Iten (2018) suggests that emotional engagement with narrative elements could sway people’s reasoning. To that end, changing the game away from zombies to more emotionally compelling enemies or increasing the visual realism may prompt a stronger response from players.
(Iten(2018)は物語の要素への感情的な結びつきが人々の理性を揺さぶりうる可能性を示唆しています。そのためには、ゲームをゾンビからより感情的に説得力のある敵に変更するか、視覚的なリアリズムを高めることで、プレイヤーからのより強い反応が得られる可能性があります。)

Blake Kammermannら著
International Journal of Human-Computer Studies掲載
『Do videogame rewards influence players' subsequent prosocial engagement? A preregistered partial replication study on the role of reward and reasoning』

つまり、「感情的な結びつき」という要素をこの実験から排除したかったために、ゾンビを倒すゲームを設定したというわけだ。これは、ゾンビが感情移入の対象ではないと断定していることに等しく、ゾンビの非人間性が認知されている証拠にほかならない。
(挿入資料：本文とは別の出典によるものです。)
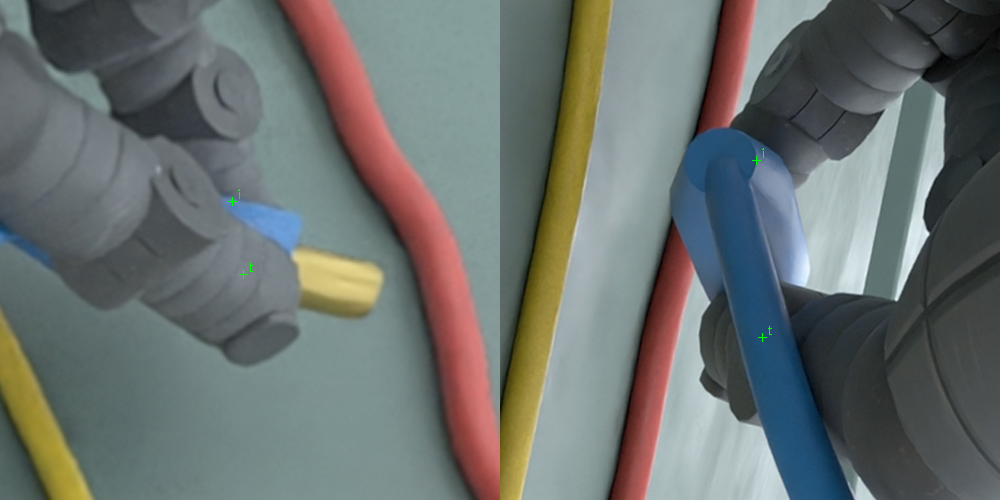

Iten(2018)が数ページ程度の論文だったらその証拠の源泉を読みに行くのだが、100ページを超える博士論文だった…。それは流石に読めない。能力も時間的猶予もないからだ。



検索条件5「zombie -firm -consciousness」(差分なし)

「zombie -firm -philosophical」との差分を確認する。哲学的ゾンビのみを排除するには「-philosphical」(哲学的な)と「-cousciousness」(意識)のどちらが良いかを探る目的。前者は哲学的ゾンビが英語でphilosophical zombieとつづることから、後者は哲学的ゾンビが人間の意識の有無に注目した概念であることから、それぞれ排除可能。

今回は差分がなかった。



まとめ

検索条件1-3は情報科学が一件だった。

情報科学はとにかくゾンビが多い。処理がない、処理が実行されない、処理が中断された、などの様々な理由であらゆるモノが生き続けるからだ。恐ろしい。ゾンビの源泉だ。デジタルなゾンビと言えば『リング』の貞子がそうだと聞くが、ホラー映画は怖いので観ることができない。そのうち小説を読もう。

今回はねらいの論文がなかった。